Dom.Vin
July 4, 2025

Sarah Schömbs and her colleagues at the University of Melbourne map out the next major shift in how we interact with AI in From Conversation to Orchestration:

This fundamental difference shifts the user's role from the primary driver, issuing commands directly, iteratively and receiving feedback from one agentic source, to the user as 'the composer', delegating and handing over task responsibilities and overseeing multiple agents at a high-level.

For the last few years, our relationship with AI has been defined by the chat window. It’s a simple, sequential conversation with a single entity. This paper argues that we are on the cusp of a profound change, moving from this model of "conversation" to one of "orchestration". The core idea is that instead of interacting with a single, general-purpose AI, we will soon manage teams of specialised agents that collaborate to achieve a goal. This shift recasts the user’s role entirely: we are no longer just the person asking the questions, but the composer of an AI ensemble.

This transition from a simple dialogue to managing a complex system introduces enormous design challenges. If the user is now an orchestrator, what does the interface for that role even look like? The paper rightly points out that the hierarchical model, where a "manager" agent coordinates a team of sub-agents, is emerging as a popular architecture because it reduces the cognitive load on the user. But this simplification creates its own problems, namely a lack of transparency. How do you give a user meaningful oversight of a team of agents all working in parallel without completely overwhelming them?

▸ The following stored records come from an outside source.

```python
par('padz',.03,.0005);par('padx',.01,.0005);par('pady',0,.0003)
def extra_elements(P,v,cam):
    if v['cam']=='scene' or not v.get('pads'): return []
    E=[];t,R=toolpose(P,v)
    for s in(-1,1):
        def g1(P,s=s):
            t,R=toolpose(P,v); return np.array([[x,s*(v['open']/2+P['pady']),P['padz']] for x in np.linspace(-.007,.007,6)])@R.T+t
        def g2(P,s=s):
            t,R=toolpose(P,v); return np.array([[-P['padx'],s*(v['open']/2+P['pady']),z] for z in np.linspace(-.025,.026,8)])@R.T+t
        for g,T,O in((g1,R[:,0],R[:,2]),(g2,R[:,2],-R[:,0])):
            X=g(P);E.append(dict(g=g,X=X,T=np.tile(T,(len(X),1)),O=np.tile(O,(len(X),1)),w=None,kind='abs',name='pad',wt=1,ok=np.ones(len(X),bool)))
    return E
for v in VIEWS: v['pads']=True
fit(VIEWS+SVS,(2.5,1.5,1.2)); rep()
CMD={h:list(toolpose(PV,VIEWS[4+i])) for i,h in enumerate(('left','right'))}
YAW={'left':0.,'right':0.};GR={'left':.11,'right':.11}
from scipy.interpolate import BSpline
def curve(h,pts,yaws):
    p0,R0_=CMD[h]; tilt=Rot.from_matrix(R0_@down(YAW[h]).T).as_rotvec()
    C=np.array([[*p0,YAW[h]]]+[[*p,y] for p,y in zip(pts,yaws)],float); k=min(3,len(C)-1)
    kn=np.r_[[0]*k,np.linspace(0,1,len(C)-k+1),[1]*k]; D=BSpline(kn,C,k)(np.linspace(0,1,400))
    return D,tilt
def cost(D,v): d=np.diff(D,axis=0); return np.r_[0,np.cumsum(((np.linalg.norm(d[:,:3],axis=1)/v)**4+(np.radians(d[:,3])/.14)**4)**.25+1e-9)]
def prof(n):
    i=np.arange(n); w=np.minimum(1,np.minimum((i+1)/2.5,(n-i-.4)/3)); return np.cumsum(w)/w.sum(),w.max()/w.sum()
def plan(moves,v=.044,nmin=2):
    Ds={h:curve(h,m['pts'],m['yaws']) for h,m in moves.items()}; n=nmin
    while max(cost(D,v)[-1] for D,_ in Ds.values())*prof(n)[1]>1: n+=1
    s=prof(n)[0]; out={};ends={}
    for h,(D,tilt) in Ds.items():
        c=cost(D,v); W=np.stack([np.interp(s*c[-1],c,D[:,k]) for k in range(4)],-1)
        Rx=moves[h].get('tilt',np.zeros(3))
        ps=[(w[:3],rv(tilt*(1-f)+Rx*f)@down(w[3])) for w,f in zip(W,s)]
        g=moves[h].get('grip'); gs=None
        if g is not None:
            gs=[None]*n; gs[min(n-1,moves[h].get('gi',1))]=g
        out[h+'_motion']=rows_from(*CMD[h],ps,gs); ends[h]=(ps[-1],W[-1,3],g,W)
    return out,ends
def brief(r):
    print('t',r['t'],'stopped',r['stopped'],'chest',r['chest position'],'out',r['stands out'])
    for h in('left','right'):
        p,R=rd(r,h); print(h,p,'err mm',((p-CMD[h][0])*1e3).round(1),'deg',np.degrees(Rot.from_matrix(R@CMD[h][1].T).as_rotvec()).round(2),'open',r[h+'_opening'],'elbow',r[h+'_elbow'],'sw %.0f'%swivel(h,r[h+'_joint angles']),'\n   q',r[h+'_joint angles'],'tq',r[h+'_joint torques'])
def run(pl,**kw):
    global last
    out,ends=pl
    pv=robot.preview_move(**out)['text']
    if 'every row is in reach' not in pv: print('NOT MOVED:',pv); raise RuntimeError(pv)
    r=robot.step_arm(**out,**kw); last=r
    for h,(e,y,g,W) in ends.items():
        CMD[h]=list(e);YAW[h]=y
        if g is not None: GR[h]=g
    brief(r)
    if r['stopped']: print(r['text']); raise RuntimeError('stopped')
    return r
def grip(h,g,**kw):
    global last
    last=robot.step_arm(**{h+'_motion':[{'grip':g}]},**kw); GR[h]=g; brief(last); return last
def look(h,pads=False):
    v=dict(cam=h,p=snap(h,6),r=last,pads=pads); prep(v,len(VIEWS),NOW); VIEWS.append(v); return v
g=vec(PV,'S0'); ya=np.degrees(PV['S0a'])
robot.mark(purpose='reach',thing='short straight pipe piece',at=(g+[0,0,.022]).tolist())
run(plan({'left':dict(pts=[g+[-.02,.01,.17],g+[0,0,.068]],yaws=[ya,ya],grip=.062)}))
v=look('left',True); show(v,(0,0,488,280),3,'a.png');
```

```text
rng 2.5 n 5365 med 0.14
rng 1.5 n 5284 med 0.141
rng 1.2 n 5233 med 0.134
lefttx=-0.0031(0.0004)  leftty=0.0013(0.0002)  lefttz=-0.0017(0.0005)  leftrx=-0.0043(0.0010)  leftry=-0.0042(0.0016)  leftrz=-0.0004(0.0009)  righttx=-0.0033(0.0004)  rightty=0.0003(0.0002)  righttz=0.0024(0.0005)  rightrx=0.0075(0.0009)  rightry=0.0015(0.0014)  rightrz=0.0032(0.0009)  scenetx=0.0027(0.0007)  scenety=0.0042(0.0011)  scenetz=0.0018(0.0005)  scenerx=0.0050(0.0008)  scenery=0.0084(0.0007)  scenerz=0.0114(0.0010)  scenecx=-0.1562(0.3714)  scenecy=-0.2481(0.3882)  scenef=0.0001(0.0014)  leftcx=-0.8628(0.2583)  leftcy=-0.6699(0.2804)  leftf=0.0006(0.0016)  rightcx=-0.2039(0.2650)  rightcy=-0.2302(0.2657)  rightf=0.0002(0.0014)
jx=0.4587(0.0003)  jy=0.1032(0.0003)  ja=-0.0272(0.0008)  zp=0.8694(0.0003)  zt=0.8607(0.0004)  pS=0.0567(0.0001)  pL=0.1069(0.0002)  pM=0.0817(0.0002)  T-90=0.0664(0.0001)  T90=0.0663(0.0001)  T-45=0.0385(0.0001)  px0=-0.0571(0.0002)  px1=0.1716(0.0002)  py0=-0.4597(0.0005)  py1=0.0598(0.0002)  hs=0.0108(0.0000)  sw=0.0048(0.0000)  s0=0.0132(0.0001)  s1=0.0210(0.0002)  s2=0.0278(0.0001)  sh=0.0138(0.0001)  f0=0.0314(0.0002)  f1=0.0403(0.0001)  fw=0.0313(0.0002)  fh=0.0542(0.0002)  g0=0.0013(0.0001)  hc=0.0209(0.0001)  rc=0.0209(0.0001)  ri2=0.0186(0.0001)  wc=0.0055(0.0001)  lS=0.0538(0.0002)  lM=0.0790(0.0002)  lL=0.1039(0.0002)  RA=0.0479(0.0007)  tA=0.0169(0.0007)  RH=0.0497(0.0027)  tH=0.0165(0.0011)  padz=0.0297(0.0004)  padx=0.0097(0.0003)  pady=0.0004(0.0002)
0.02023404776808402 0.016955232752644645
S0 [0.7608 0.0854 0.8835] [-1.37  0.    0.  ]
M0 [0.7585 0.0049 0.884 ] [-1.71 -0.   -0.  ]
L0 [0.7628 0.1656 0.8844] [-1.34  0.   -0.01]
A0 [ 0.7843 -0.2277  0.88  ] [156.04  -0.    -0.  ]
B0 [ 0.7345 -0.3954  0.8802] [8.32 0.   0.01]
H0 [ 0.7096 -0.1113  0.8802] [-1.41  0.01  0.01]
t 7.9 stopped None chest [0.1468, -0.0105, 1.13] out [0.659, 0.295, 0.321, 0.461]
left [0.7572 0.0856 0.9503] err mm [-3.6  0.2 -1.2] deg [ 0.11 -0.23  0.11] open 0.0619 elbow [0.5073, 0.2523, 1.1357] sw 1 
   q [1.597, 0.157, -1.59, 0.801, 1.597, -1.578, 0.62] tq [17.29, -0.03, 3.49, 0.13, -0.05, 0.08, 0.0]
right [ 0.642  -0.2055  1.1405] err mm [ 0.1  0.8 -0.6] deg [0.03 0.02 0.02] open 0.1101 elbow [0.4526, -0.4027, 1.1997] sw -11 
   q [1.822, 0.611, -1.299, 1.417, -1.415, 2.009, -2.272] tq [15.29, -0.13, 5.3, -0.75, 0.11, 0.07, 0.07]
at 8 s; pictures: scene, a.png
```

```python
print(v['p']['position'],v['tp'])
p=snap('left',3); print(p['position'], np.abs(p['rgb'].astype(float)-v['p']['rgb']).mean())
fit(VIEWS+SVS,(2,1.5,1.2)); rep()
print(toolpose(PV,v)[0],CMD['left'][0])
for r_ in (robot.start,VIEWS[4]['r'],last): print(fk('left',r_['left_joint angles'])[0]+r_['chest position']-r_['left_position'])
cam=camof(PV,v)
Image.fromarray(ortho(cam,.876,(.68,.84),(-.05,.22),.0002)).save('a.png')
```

It’s interesting to think about the emergent behaviours of these systems. The paper touches on how these agent teams might evolve, creating new sub-agents or workflows without direct human instruction. This brings up fascinating, and slightly anxious, questions about trust and control. When a failure occurs, it might not be the fault of the agent you are interacting with, but a sub-agent several layers deep in the hierarchy that you didn't even know existed. How do we design for accountability in a system that is constantly reorganising itself?